Hızır bin Yakup tarafından 1406 yılında kaleme alınan Cevahirü’l-Me’ânî Eski Oğuz Türkçesiyle yazılmış, beş bölümden meydana gelen bir eser. Müellif eserinin sebeb-i telifini şu cümlesiyle ifade etmektedir: “Ve bu kitabın adını Cevahirü’l-Me‘ani verdim. Asıl gayesi odur ki: Ne zaman sadık mürit ve talip ve âşık; doğru, acelesiz bir çabayla değerlendire ve bu bölümlerin gereğiyle muamele eylediğinde kendisini etraflıca bile ki, kimdir, nereden gelmiştir ve geri nereye gidecektir?"

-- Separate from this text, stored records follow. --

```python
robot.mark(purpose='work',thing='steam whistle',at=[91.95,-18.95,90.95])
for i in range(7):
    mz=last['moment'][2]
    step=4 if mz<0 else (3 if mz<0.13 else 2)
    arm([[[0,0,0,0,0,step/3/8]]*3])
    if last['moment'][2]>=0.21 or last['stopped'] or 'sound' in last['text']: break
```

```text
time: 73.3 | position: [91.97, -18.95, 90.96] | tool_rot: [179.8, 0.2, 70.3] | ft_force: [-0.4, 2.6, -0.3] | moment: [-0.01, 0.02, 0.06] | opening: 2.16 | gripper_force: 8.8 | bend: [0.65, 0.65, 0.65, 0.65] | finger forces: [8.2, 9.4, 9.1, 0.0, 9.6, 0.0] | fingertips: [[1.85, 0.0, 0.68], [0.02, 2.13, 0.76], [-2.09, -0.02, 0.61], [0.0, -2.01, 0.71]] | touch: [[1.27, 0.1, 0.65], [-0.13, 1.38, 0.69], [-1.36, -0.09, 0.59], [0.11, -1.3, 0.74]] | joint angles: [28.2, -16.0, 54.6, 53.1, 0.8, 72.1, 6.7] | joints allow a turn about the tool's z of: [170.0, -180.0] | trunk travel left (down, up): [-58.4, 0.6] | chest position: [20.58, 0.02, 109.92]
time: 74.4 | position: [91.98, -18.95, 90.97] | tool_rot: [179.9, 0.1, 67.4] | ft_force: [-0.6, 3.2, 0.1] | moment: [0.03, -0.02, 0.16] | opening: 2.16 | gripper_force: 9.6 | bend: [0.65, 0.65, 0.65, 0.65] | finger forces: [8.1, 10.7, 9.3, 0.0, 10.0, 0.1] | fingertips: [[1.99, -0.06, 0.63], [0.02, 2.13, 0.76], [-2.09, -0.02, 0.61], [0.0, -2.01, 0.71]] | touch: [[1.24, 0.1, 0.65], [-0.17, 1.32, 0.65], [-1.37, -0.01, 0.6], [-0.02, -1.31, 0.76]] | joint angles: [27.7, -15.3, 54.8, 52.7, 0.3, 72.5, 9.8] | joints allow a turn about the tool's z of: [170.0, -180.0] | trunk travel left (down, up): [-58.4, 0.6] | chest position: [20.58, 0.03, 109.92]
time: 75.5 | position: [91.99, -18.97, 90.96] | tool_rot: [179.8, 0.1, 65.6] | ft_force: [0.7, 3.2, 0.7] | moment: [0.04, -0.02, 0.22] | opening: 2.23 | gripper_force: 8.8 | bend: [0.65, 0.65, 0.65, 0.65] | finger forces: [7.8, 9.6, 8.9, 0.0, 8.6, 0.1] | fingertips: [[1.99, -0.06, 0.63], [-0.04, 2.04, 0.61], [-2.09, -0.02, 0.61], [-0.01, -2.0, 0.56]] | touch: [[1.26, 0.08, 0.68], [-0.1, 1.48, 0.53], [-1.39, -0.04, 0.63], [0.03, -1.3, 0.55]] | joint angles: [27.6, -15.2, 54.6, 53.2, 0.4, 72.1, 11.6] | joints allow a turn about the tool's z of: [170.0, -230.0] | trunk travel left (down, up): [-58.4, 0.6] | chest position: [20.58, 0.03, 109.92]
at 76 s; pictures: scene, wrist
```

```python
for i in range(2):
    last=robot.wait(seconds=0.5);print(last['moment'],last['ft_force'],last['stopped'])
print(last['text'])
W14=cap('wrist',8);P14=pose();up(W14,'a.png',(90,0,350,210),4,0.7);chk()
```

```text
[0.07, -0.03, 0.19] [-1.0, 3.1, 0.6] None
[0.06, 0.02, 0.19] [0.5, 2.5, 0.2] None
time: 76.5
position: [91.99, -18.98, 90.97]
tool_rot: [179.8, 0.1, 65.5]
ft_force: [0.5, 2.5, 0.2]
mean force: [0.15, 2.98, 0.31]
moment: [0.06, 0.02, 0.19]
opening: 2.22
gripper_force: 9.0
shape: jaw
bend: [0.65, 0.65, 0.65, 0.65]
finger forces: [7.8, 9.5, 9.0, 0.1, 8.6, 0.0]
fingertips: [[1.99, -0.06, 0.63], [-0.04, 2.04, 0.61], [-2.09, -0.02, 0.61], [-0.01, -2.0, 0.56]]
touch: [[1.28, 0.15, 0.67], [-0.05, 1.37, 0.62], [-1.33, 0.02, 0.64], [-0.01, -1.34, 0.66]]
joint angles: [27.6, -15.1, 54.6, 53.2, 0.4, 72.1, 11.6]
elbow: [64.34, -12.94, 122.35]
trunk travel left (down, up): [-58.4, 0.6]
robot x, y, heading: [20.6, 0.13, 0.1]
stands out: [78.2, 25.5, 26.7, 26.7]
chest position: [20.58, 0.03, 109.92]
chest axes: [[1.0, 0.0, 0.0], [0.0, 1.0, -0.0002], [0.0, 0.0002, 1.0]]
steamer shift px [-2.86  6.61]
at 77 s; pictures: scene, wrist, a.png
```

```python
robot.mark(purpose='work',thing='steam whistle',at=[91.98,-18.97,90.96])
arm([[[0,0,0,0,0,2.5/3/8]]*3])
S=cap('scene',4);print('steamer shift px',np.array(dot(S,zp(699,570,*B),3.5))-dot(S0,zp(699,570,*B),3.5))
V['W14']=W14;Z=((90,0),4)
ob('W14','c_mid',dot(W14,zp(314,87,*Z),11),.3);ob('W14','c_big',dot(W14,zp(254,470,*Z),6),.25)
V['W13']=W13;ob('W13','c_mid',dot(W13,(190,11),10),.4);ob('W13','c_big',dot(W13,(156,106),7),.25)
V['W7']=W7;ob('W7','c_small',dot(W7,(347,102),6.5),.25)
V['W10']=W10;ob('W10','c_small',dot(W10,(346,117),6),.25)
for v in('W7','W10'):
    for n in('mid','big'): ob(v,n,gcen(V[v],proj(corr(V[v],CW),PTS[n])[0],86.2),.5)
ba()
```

Eserin en hacimli bölümü, Esmâ-i Hüsnâ’nın (Allah’ın en güzel isimleri) şerh edildiği bölüm olup, müellif bu bölümle ilgili “aziz ve görklü adların sevabını şerḥ etmeye nice fazilet sahibi kimselerin taḳatleri yetmeyip, aciz ḳalmışlar” diyerek eserinde Esmâ-i Hüsnâ’nın kapsamlı bir şerhini gerçekleştirmiştir. Birebir Türkçe karşılığı “Mana Cevherleri” olan bu esere biz de müellifin ifadelerinden hareketle Aziz ve Görklü Adların Şerhi üst başlığını verdik.
Esmâ-i Hüsnâ, iman, ibadet, tövbe, ölüm ve ahirete dair konuların yer aldığı eser hem mânevî bir kılavuz; hem de dil, edebiyat ve inanç dünyamız açısından eşsiz bir kaynak niteliğindedir. Eserin son bölümü bir siyasetname olup “Emirlerin ve vezirlerin adabı ve onlara öğütleri” dile getirmektedir.